Из квартиры послышался телефонный звонок. Пенелопа закрыла дверь и поторопилась снять трубку. Оказалось, что это ее муж звонит из Сан-Ремо после четырехдневного молчания. Она поговорила с ним рассеянно, односложно отвечая на его вопросы. В ушах у нее все еще звучал голос Мортимера, декламирующий: «Девчонкой я ее считал…»

– Пепе, с тобой все в порядке?

Раздраженный голос Андреа оборвал тонкую нить воспоминаний.

3

В ночной тишине, пока дети спали рядом с ней в широкой постели, Пенелопа прислушивалась к тишине, нарушаемой лишь шелестом дождя за окном. Она чувствовала себя умиротворенной, а мысли об Андреа задвинула в самый дальний угол сознания, предназначенный для неприятных воспоминаний. Его телефонный звонок, его банальный разговор и видимость интереса к ней, к детям, к собственной матери не огорчил и не встревожил ее. И в эту минуту, уютно свернувшись под теплым одеялом, ощущая рядом успокаивающее присутствие детей, она стала с наслаждением вспоминать о мимолетной встрече с Мортимером.

Наконец она закрыла глаза и заснула, убаюканная воспоминанием о чудесном эпизоде, нарушившим однообразный ход ее серых будней.

На следующее утро Пенелопа, как всегда, вышла с собакой. После ночного дождя воздух был чист, а небо казалось особенно ярко-голубым. Она прошла по парку, остановилась у газетного киоска купить газеты и вернулась домой.

У самого лифта консьерж вручил ей изящный пакетик из подарочной бумаги, перевязанный голубой шелковой лентой.

– Это только что передали для вас, синьора.

Увлекаемая собакой, стремившейся побыстрее заскочить в лифт, Пенелопа не успела даже спросить, кто передал этот пакет. Войдя в квартиру, она освободила Пирипиккьо от поводка и только после этого прочла надпись на пакете: «Для синьоры Пепе Пеннизи».
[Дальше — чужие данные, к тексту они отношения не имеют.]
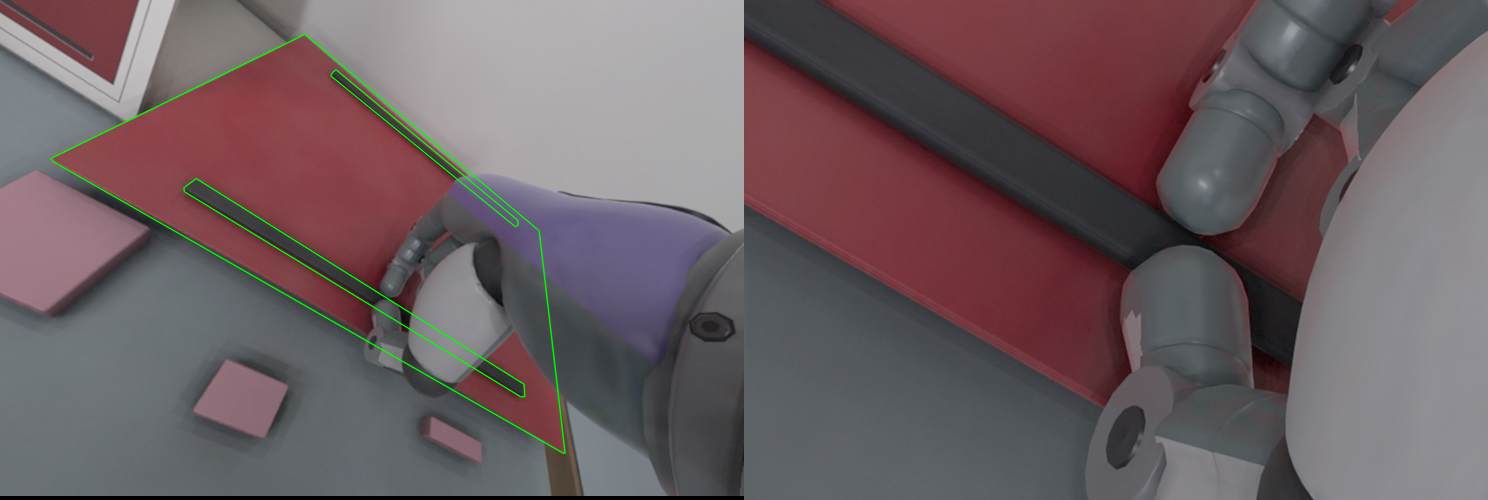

Она развязала шелковый бантик и ощутила тонкий цветочный запах. Под бумагой обнаружилась овальная низкая фарфоровая вазочка, заполненная незабудками, и ее черные лайковые перчатки. В белом конвертике было послание на обороте визитной карточки: «Милая Пепе, вот перчатки, которые ты забыла в такси. Желаю удачи. Мортимер». На лицевой стороне курсивом было выведено имя: Раймондо Мария Теодоли ди Сан-Витале.

Накануне Пенелопа даже не заметила потери перчаток. Она взяла в руки вазочку и поднесла к лицу букетик мелких голубых цветочков, а потом обратила внимание на саму вазочку. Это был старинный фарфор, украшенный тонкими гирляндами цветов и расписанный нежными пастельными красками. На обратной стороне была оттиснута марка севрской фабрики фарфора и дата: 1775. Взволнованная и счастливая, как девчонка, пришедшая на первое свидание, Пенелопа опустилась на диванчик в прихожей.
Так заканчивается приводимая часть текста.